ZOE Podcast: Can Ozempic (Semaglutide) Solve Weight Loss?

Jonathan speaks to Dr. Robert Kushner, the lead investigator of a huge recent trial, about whether semaglutide really is a game-changing treatment for obesity.

https://zoe.com/learn/podcast-can-ozempic-semaglutide-solve-weight-loss

PrimalLass · 05/06/2024 23:35

@Snowpaw and weight loss? I'm hypothyroid and have been for 25 years. Exercise has never made much of a difference to my weight.

MetaphorsBeWithYou · 01/07/2024 18:50

I’ve been on it for 18 months and I’ve lost 3 stone.

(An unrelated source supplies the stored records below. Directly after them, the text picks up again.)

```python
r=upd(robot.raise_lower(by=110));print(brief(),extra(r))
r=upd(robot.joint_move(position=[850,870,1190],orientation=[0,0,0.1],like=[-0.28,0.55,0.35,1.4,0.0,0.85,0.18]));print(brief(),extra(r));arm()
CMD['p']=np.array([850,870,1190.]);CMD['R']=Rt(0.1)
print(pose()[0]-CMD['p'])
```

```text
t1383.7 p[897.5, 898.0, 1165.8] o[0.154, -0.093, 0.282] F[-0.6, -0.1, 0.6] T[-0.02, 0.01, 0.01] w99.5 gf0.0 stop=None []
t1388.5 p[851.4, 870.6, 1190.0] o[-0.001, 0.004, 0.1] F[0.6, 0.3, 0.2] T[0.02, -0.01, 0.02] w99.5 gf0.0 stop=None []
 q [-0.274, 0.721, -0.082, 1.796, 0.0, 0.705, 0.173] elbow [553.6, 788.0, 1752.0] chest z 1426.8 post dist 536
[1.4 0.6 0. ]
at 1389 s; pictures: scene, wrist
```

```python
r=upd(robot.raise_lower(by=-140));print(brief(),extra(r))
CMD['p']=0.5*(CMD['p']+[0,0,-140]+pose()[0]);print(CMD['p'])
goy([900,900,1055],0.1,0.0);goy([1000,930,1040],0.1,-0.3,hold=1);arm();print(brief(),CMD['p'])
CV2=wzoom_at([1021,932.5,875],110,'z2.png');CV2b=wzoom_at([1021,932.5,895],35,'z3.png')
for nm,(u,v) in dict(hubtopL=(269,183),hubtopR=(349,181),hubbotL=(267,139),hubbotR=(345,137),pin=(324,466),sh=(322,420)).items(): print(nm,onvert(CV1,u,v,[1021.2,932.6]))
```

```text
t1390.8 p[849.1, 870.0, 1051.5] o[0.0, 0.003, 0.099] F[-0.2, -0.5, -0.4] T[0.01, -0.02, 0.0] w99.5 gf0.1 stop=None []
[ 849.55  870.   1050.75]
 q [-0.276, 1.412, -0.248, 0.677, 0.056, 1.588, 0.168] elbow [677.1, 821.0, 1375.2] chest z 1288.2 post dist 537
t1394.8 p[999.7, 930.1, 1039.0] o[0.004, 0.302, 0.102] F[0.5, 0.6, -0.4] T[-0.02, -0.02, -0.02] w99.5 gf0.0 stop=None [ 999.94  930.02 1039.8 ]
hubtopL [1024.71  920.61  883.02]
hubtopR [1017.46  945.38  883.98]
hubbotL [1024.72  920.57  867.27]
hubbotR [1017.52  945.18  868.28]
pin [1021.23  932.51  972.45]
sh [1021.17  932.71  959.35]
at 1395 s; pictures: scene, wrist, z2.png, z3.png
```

I get Wegovy from Juniper for £200 per month. My BMI was 30 when I started. Post menopause, I’d gone from a size 12 to an 18, mostly because of ravenous hunger. I’ve never admitted to a living soul that I’m on it. I do have a bit of “Ozempic face”. I’ve lost volume and I have to put concealer under my eyes because I have acquired dark circles. It’s not an easy option by any means. For the first 8 weeks, my side effects were outrageous. I’m very worried about coming off it and regaining the weight.